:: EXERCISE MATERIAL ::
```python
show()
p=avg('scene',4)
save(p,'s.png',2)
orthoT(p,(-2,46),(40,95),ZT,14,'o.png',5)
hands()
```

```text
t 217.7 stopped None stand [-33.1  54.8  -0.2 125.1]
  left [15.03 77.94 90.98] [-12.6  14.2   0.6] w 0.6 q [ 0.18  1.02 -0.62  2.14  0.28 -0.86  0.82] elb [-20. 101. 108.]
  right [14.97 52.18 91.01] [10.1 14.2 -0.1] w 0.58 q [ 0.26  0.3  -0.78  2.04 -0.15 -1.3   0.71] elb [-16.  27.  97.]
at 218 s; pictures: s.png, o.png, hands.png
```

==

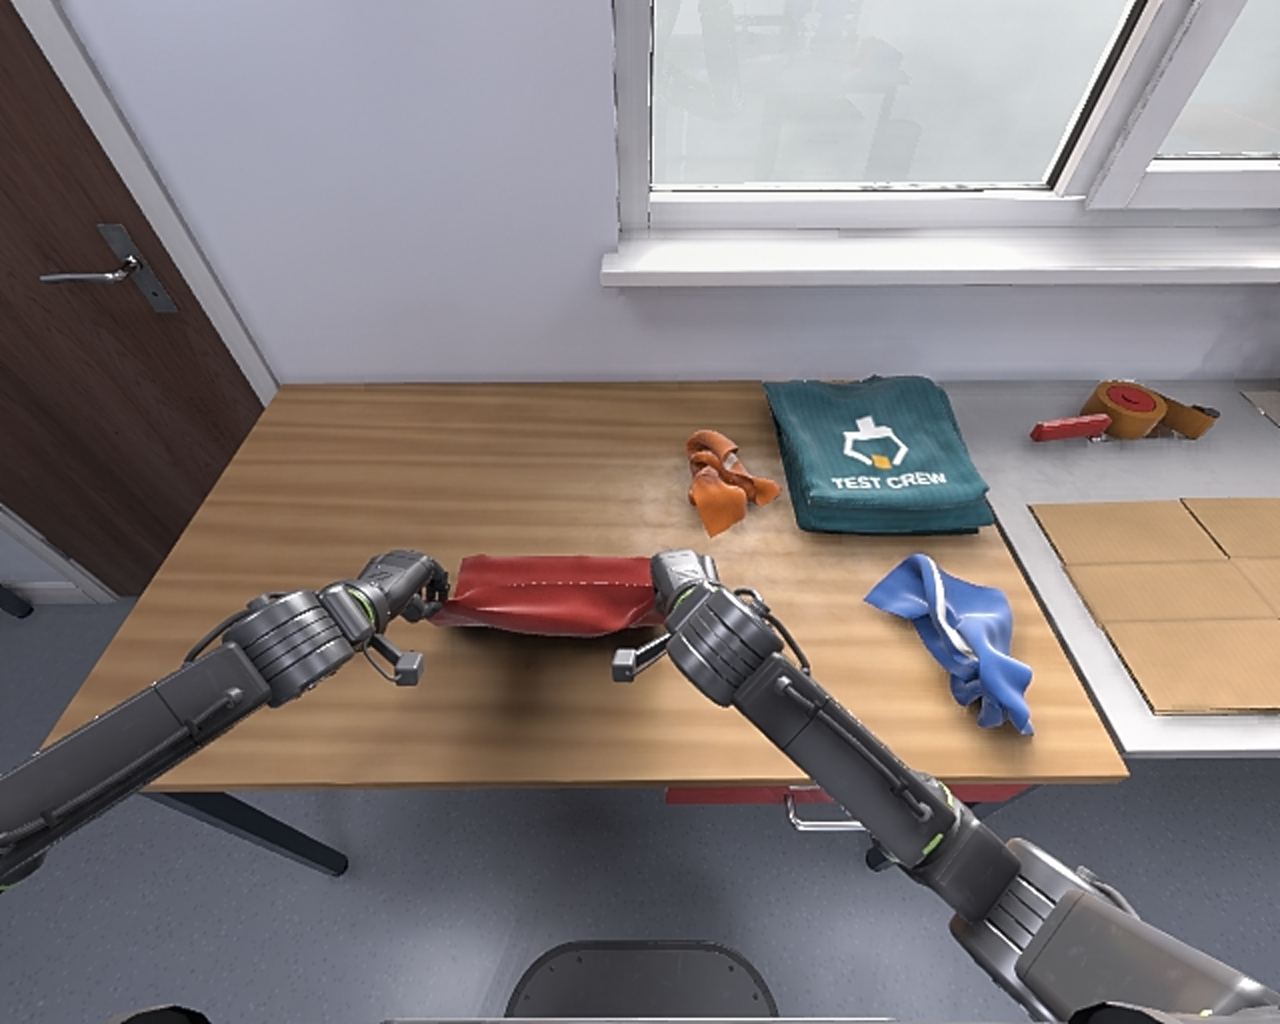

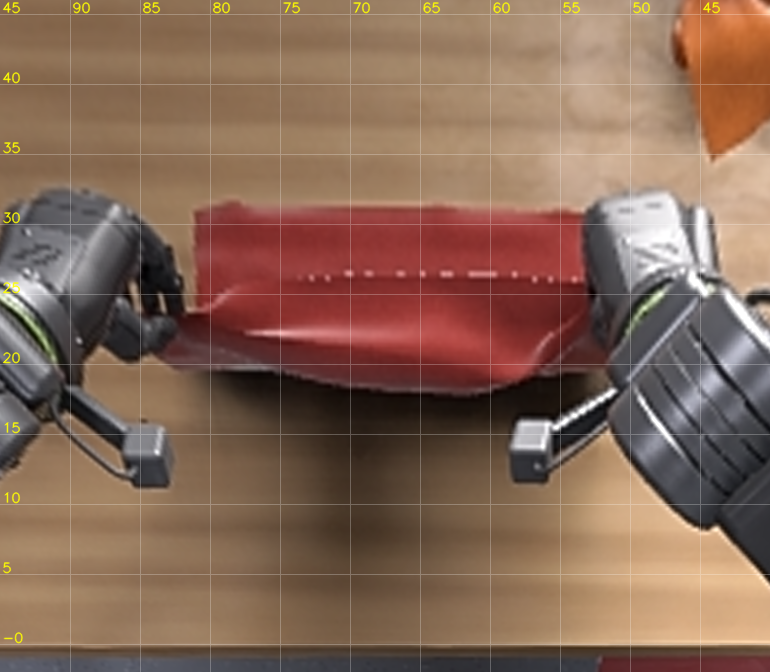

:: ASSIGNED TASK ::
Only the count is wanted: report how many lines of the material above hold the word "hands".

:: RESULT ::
2